従つて労働人格の向上なくしては、労働生産性の向上は絶対に期待することはできない。
従つて労働人格の向上のただ
一つの途として、勤労青年
教育の途を開き、これを充實することによつて日本再建の原動力を養つていくことがきわめて重大であり、また必要であることを痛感せざるを得ないのであります。
次に國民大衆への民主主義の浸透徹底という觀點から、われわれは勤労青年
教育の問題を考えなければならぬと思うのであります。

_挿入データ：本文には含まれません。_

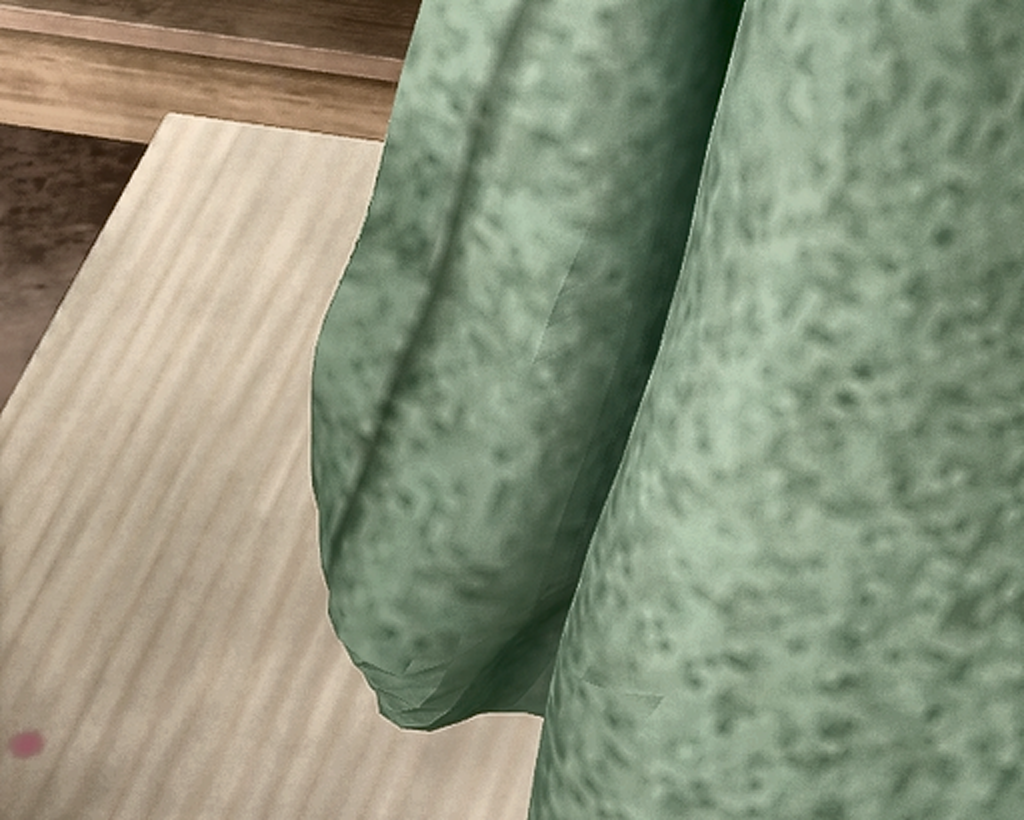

民主主義が正しく成長し、發展していきます上には、勤労層にその精神が正しく理解され、またそれが實践に移されて、いかなければならぬと思うのであります。これらの點から考えましても、私どもは勤労青年の教養の度を一層高める方途を講ずることがわが國民主主義の正しい發展のために絶対不可缺の要件であると考えるのであります。
かように考えますときに、どうしてもこれら勤労青年のための教養の機關として、
定時制高等學校設置の急務であることを考えざるを得ないのであります。翻つて、過去の日本の勤労青年がいかなる
状態におかれ、またいかに扱われてきたかということも、一応われわれはここで反省しなければならぬと思うのであります。端的に申しますならば、過去の日本の勤労青年は、ほとんど國家や資本家の搾取の
対象として考えられ、また扱われてまいつたのでありまして、奪われるものこそあつたけれども、與えられたものはほとんどないといつてよろしいとわれわれは考えております。また心ある青年は、かような見方をし、
考え方をするように
なつてまいつておるのであります。今こそ、われわれは基本的人権として與えられておりますところの
教育の権利を、彼らの上にも、公平に均霑せしめることが、國家の責任であると考えるのであります。今これらの勤労青年の優秀なる者は、心から祖國の前途を憂えて、いかにして日本再建のお役に立つことができるかということをまじめに考えております。これらのまじめな働く青年に希望と光明とを與え、彼らの力を遺憾なく國家再建のために發揮させ、結集させるということにつきまして、お互いもつとまじめに眞剣に考えてやらなければならぬと思うのであります。このことを考えますときに、私は最近におけるいわゆる青少年の不良化の問題も、また考え出してくるのであります。私の確實な
調査によりますと、男子におきましては十六歳から二十一歳まで、年を逐うて非常な急カーブを描いて、いわゆる不良青年の數が増加しております。またいわゆるやみの女の數は十八歳から二十二歳まで、これまた年の順序を逐うて著しく殖えておるのであります。一方積極的に青年の教養によつて、労働の生産性を高め、認識を健全に育てていく根基として力をつけると同時に、かような青少年の不良化ということに対しましても、ここに十分な
教育の機会を與えることの必要を、心から感ぜざるを得ないのであります。私は権威ある、そして
教育に眞の理解をもつておりますこの
委員会が全國数百蔓のこれら勤労青年が何を求め何を考えているかということを十分御賢察くださいまして、憲法第二十六條が國民に約束しております
教育の権利を均霑せしむるように、そうして全日本の青年が希望と光明とに輝きつつ、働きかつ學ぶまじめな道を進むことのできますように、特別な御考慮をお願い申し上げたいと思うのであります。
以上
請願者の意のあるところをお傳え申し上げまして、皆様の特別のお力添えをお願い申し上げます。